Pujian membuat seseorang gagal mengenali dan menilai dirinya sendiri. Dia menikmati kesenangan palsu, meyakini hal-hal yang sebenarnya tidak ada pada dirinya.
(Sumber gambar: www.photobucket.com)
Siapa yang tahan di dekat orang-orang semacam itu? Melihatnya saja sudah membuat perut mual.
Benarlah sabda Rasulullah SAW, "Dari Abu Bakrah, ia menceritakan bahwa ada seorang pria yang
disebutkan di hadapan Rasulullah shallallahu ‘alaihi wa sallam, lalu
seorang hadirin memuji orang tersebut. Rasulullah shallallahu ‘alaihi wa
sallam lalu bersabda,“Celaka engkau, engkau telah memotong leher temanmu (berulang kali beliau mengucapkan perkataan itu). Jika salah seorang di antara kalian terpaksa/harus memuji, maka ucapkanlah, ”’Saya kira si fulan demikian kondisinya.”
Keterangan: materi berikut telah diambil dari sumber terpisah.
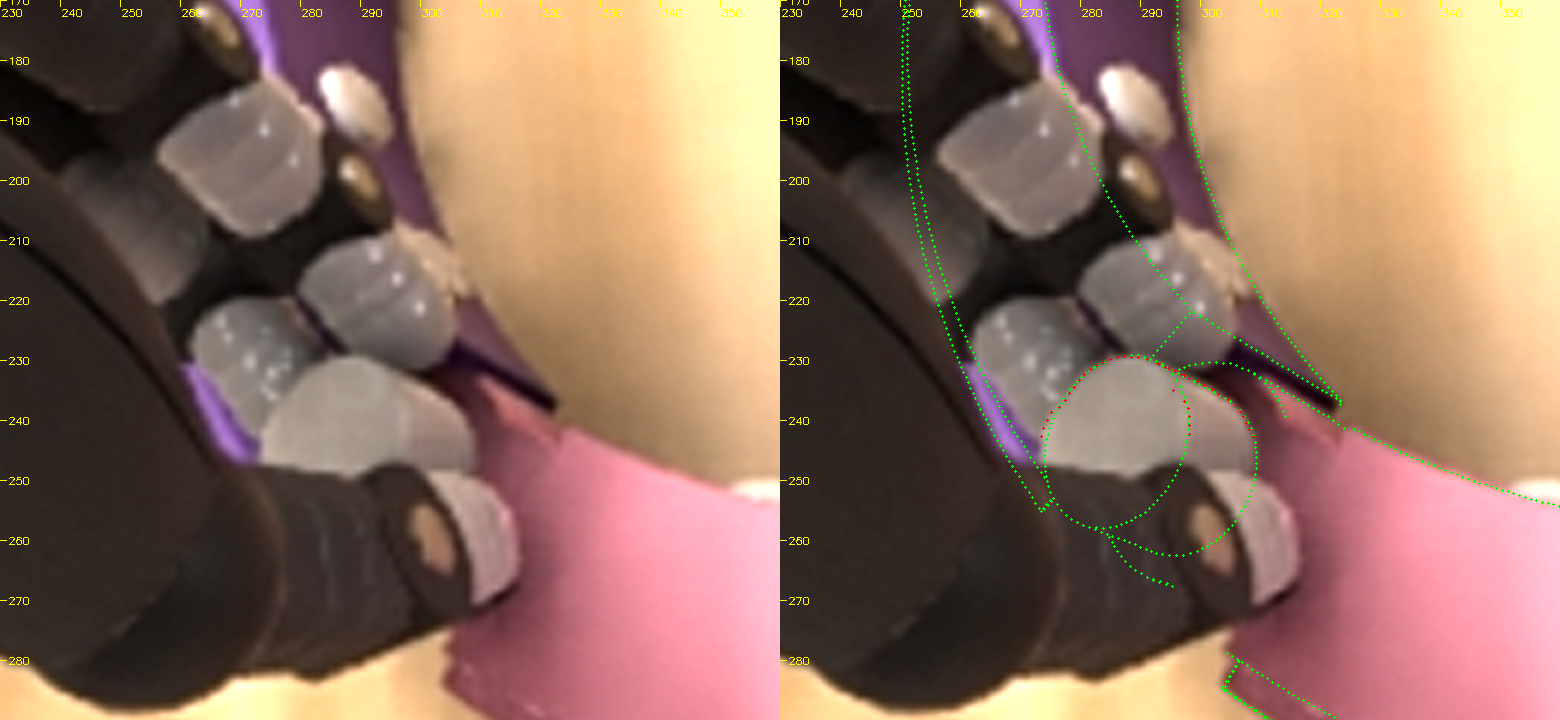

-Jika dia menganggapnya demikian-. Adapun yang mengetahui kondisi
sebenarnya adalah Allah dan janganlah mensucikan seorang di hadapan
Allah.” (HR. Bukhari)
Pujian dan popularitas ujian yang berat, hanya orang-orang kuat yang mampu menghadapinya. Jika sayang dengan saudara seiman tahanlah lidah kita dari memuji di hadapannya. Saudara kita cukup santun, dia tidak akan tega menaburkan pasir di wajah kita saat memujinya.
Sebagaimana sabda Rasulullah SAW, "Bila
kamu melihat orang-orang yang sedang memuji-muji dan
menyanjung-nyanjung maka taburkanlah pasir ke wajah-wajah mereka.” (HR.